【数据科学名家讲坛】Mixture Conditional Regression with Ultrahigh Dimensional Text Data for Estimating Extralegal Factor Effects (Hansheng WANG, Professor, Guanghua School of Management, Peking University)
主题:Mixture Conditional Regression with Ultrahigh Dimensional Text Data for Estimating Extralegal Factor Effects
报告人:Hansheng WANG, Professor, Guanghua School of Management, Peking University
主持人:Yongtao GUAN, Presidential Chair Professor, School of Data Science, CUHK-Shenzhen
日期:10 May (Friday), 2024
时间:11:00 AM - 12:00 PM, Beijing Time
形式:Hybrid
地点:103 Meeting Room, Daoyuan Building
SDS视频号直播:
语言:English
摘要:
Testing judicial impartiality is a problem of fundamental importance in empirical legal studies, for which standard regression methods have been popularly used to estimate the extralegal factor effects. However, those methods cannot handle control variables with ultrahigh dimensionality, such as those found in judgment documents recorded in text format. To solve this problem, we develop a novel mixture conditional regression (MCR) approach, assuming that the whole sample can be classified into a number of latent classes. Within each latent class, a standard linear regression model can be used to model the relationship between the response and a key feature vector, which is assumed to be of a fixed dimension. Meanwhile, ultrahigh dimensional control variables are then used to determine the latent class membership, where a naive Bayes type model is used to describe the relationship. Hence, the dimension of control variables is allowed to be arbitrarily high. A novel expectation-maximization algorithm is developed for model estimation.
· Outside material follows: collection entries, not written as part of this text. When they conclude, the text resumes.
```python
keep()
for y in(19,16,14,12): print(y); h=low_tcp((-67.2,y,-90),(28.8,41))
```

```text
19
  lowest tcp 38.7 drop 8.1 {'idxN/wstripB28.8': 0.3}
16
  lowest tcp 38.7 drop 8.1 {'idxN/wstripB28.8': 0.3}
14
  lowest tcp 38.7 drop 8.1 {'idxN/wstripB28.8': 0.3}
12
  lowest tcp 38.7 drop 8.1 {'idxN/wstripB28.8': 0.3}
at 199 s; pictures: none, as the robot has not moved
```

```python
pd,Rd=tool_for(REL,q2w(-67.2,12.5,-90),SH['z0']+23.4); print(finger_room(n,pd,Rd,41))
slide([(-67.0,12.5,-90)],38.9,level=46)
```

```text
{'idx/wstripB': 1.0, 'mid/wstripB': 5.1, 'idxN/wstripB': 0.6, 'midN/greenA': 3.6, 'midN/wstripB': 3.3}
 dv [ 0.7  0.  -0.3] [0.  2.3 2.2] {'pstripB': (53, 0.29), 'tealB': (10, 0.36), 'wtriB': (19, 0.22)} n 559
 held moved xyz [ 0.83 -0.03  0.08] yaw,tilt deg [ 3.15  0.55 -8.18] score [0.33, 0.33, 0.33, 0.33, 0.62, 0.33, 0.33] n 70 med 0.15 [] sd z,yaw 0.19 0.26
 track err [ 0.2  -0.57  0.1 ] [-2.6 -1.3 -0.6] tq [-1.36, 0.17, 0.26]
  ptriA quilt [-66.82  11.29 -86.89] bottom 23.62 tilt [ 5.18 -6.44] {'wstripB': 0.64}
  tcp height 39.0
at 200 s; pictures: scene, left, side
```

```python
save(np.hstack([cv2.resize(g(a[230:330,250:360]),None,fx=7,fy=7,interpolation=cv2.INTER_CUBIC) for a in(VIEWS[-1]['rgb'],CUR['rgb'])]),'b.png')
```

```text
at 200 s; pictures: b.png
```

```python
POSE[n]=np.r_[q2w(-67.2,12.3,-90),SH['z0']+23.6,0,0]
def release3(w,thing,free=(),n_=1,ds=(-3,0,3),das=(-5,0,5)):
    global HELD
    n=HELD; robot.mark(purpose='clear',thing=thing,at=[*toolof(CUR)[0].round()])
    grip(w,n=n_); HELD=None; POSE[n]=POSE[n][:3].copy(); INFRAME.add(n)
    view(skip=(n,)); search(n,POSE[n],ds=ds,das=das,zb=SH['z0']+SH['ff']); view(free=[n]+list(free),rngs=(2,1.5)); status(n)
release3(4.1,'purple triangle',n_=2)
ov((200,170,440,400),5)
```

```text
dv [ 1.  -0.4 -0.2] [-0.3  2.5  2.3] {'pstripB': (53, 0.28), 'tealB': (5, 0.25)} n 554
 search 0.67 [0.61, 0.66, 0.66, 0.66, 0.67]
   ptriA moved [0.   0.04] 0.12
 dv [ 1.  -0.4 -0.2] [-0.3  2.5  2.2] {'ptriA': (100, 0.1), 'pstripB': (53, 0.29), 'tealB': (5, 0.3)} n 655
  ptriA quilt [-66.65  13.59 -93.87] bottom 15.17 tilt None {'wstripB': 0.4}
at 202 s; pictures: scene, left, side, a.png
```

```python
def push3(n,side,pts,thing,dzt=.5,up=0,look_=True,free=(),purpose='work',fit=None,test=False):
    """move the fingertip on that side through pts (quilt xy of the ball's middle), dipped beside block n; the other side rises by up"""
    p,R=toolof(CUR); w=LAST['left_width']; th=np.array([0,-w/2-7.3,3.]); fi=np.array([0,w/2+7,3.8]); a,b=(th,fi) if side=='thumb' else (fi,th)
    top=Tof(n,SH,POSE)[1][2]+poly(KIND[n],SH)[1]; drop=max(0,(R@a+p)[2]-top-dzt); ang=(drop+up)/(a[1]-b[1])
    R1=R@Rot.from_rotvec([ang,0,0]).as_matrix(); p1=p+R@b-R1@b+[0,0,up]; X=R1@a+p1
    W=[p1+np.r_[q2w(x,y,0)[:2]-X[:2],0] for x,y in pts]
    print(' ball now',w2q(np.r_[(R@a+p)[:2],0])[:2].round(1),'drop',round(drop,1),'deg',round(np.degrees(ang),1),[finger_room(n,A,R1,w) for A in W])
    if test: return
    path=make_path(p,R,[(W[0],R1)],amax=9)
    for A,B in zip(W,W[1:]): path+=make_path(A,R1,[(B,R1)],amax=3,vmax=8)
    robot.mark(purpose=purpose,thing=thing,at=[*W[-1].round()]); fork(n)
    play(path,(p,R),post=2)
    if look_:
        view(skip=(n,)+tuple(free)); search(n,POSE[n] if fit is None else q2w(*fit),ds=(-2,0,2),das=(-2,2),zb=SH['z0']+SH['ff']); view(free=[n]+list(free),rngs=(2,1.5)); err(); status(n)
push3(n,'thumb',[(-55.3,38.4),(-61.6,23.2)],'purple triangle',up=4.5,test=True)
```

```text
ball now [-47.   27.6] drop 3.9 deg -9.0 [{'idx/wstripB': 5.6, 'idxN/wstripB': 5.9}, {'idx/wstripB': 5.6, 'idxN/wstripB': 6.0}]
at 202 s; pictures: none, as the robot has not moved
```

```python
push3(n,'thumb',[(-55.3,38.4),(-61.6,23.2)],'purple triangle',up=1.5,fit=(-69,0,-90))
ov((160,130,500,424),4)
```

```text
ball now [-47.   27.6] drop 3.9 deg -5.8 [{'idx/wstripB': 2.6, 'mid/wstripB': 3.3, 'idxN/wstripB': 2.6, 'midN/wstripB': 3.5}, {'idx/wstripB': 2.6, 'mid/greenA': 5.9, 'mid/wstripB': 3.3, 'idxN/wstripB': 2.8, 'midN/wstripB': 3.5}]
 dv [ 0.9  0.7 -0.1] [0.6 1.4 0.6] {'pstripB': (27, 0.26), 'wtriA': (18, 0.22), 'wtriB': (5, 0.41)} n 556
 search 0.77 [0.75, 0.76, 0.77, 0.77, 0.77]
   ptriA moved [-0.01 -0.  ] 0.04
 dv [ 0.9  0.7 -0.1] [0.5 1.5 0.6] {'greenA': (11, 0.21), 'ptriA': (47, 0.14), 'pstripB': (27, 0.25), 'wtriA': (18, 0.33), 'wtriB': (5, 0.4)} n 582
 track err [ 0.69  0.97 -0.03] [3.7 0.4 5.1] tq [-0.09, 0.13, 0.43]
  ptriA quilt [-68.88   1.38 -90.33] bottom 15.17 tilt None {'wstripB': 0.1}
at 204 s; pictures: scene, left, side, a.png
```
Therefore, we are able to estimate the key parameters of interest as efficiently as if the true class membership were known in advance. Simulation studies are presented to demonstrate the proposed MCR method. A real dataset of Chinese burglary offenses is analyzed for illustration purposes.
简介:
Professor Hansheng Wang is from the department of Business Statistics and Econometrics at Guanghua School of Management, Peking university. He is the winner of the National Outstanding Youth Fund and is the Changjiang Distinguished Professor of the Ministry of Education. He is the founding president of the Youth Statistician Association of the National Industrial Statistics Teaching and Research Association. He is a Fellow of the Institute of Mathematical Statistics (IMS), the American Statistical Association (ASA), and an Elected Member of the International Statistical Institute (ISI). He has served as associate editor or editor for 9 international academic journals. He has published more than 100 papers so far, in addition to a monograph and 4 textbooks. He has been recognized as Elsevier China Highly Cited Scholar (Mathematics: 2014-2018; Applied Economics, 2020; Statistics, 2021–2022).